Due piani e una proposta che si sviluppa sul doppio binario ristorante e cocktail bar. La firmano i fratelli Andrea e Riccardo Curto, barman l'uno e cuoco l'altro, in uno locale ispirato ai primi decenni del XIX secolo, epoca tanto del proibizionismo e degli speak easy quanto di quell'art decò che qui rivive negli arredi: grandi lampadari, ottoni, velluti, tonalità intense per pareti, sedute e tappezzerie.

Cuneo - https://decoristorante.it/

garga trattoria

Il Garga

Cucina tradizionale toscana, come si conviene a una trattoria storica, ma con qualcosa di più: sculture, dipinti e affreschi originali che rendono il Garga una sorta di stravagante galleria d'arte, coloratissima, informale e molto accogliente.

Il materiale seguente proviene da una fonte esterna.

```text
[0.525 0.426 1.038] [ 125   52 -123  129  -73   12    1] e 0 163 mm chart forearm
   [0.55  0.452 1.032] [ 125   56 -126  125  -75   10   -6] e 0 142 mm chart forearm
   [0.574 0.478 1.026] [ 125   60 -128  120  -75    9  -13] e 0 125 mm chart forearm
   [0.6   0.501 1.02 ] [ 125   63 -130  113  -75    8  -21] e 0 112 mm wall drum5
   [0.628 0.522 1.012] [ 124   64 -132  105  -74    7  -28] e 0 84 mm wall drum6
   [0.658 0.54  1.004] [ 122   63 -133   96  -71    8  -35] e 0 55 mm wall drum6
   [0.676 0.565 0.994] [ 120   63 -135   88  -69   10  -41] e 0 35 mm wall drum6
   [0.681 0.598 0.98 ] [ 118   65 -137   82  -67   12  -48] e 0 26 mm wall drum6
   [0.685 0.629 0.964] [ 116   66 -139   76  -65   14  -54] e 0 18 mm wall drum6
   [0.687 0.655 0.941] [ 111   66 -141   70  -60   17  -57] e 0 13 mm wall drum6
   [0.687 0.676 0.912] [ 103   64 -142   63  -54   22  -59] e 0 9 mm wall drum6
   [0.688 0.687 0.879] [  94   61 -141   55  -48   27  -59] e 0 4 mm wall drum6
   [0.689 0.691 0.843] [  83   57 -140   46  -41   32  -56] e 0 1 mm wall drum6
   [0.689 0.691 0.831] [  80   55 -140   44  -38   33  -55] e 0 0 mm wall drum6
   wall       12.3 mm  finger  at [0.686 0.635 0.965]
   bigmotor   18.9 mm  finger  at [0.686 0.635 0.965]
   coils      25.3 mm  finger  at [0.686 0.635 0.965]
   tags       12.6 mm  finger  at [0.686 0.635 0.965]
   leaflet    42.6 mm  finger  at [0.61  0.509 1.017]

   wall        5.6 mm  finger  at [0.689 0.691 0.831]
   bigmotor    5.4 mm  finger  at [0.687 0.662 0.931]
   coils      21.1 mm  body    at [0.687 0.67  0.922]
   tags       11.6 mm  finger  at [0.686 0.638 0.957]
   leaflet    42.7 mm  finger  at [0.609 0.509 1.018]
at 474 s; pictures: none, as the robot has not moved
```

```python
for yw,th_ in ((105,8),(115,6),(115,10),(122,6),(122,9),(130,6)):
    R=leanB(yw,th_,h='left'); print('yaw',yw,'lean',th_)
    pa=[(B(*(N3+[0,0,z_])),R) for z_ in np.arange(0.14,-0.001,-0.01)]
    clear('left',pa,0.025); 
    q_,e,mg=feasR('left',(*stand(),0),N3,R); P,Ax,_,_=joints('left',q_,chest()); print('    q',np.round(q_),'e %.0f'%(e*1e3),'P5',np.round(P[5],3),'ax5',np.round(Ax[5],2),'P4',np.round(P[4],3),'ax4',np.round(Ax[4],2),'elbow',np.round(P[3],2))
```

Firenze - https://www.casatrattoria.com/trattoria-garga/

gagini

Gagini

Guidato da Mauricio Zillo, brasiliano d'origine, palermitano d'adozione, Gagini è l'ammiraglia del gruppo Virga&Milano, ristoratori attenti e capaci che hanno saputo declinare in locali dal format, lo stile e la proposta diversi, una stessa vocazione al bello e al buono. Gagini, dedicato alla cucina d'autore e prima insegna nata, ha contribuito alla rinascita di via dei Cassari, viottolo del centro non distante dalla Vucciria e dal Porto della Cala oggi colonizzato dai locali del gruppo che lo accendono di luci, belle energie e cose buone. Da Gagini la cucina di Zillo sfida convenzioni e osa con un sorriso, va a mano libera incontrando una cantina ricchissima e molto originale, duettando con l'arte contemporanea felicemente presente tra pareti e con l'anima di questo spazio, un tempo bottega artigiana dello scultore rinascimentale Antonello Gagini.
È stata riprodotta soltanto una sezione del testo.